EU-Politikerin wechselt an die Börse: Neuer Lobby-Skandal in Brüssel
Als EU-Abgeordnete war die britische Liberale Sharon Bowles für Finanzmarkt-Regulierung zuständig. Jetzt arbeitet sie an der Londoner Börse.
BRÜSSEL taz | Steht die europäische Finanzmarkt-Gesetzgebung unter besonderer britischer Kontrolle? Diese Frage stellt sich nach einem neuen Lobby-Skandal im Europaparlament. Die ehemalige Vorsitzende des mächtigen Wirtschaftsausschusses, die britische Liberale Sharon Bowles, hat gleich nach ihrem Abschied aus Brüssel bei der Londoner Börse angeheuert, wo sie für Regulierung zuständig ist.

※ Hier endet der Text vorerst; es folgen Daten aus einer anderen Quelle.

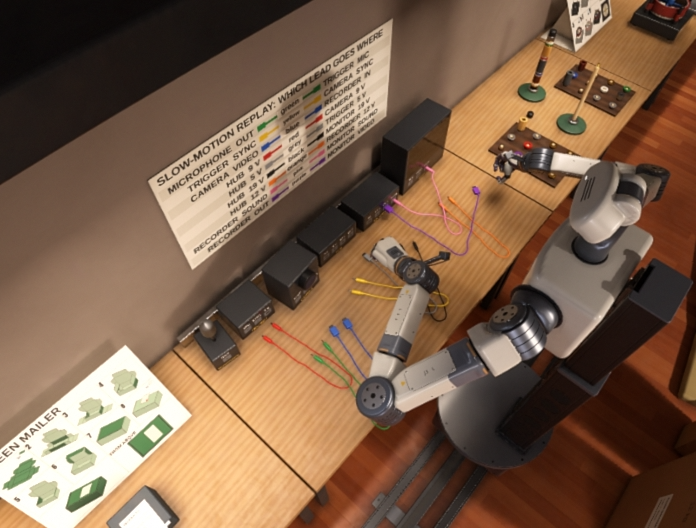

Der grüne Finanzexperte Sven Giegold spricht von einem Skandal. „Diese Seitenwechsel gefährden die Demokratie“, warnte Giegold in einem hitzigen Austausch mit Bowles auf dem Kurznachrichtendienst Twitter. Die Britin sei unter anderem für die Bonusregelung für britische Banker zuständig gewesen, sagt Giegold. Nun stehe sie im Dienst der Londoner Finanzlobby. Bowles wehrte sich mit dem Hinweis, dass sie keine leitende Rolle bei der Börse habe und sich weiter für eine effiziente Regulierung einsetzen werde. Doch nach ihrem Seitenwechsel droht eine Vermischung von Interessen, fürchtet Giegold. Dem Phänomen der „Revolving doors“ (Drehtüren) müsse endlich ein Riegel vorgeschoben werden.
Auch die ehemalige SPD-Europaabgeordnete Erika Mann war nach ihrem Abschied aus dem Parlament 2011 ins Brüsseler Lobbybüro von Facebook gewechselt. Als Parlamentarierin war Mann allerdings Mitglied der Intergroup European Internet Foundation, die sich mit Google & Co. befasst.
EU-Ombudsfrau Emily O’Reilly schlug bereits im Frühjahr vor, eine unabhängige Aufsicht einzurichten, die zunächst die Mitarbeiter der EU-Kommission im Auge haben sollte. Doch geschehen ist bislang nichts. Weitere kritische Fälle dürften demnächst bekannt werden, wenn viele Kommissare und Beamte ausgetauscht werden. Immerhin gibt es bereits eine Regelung, laut der die Kommission Beamten einen Job bei Interessenkollision auch drei Jahre nach Ende des Arbeitsverhältnisses untersagen kann. 2010 hatte die Behörde Exkommissar Charlie McCreevy gezwungen, einen Chefposten bei einer britischen Bank aufzugeben.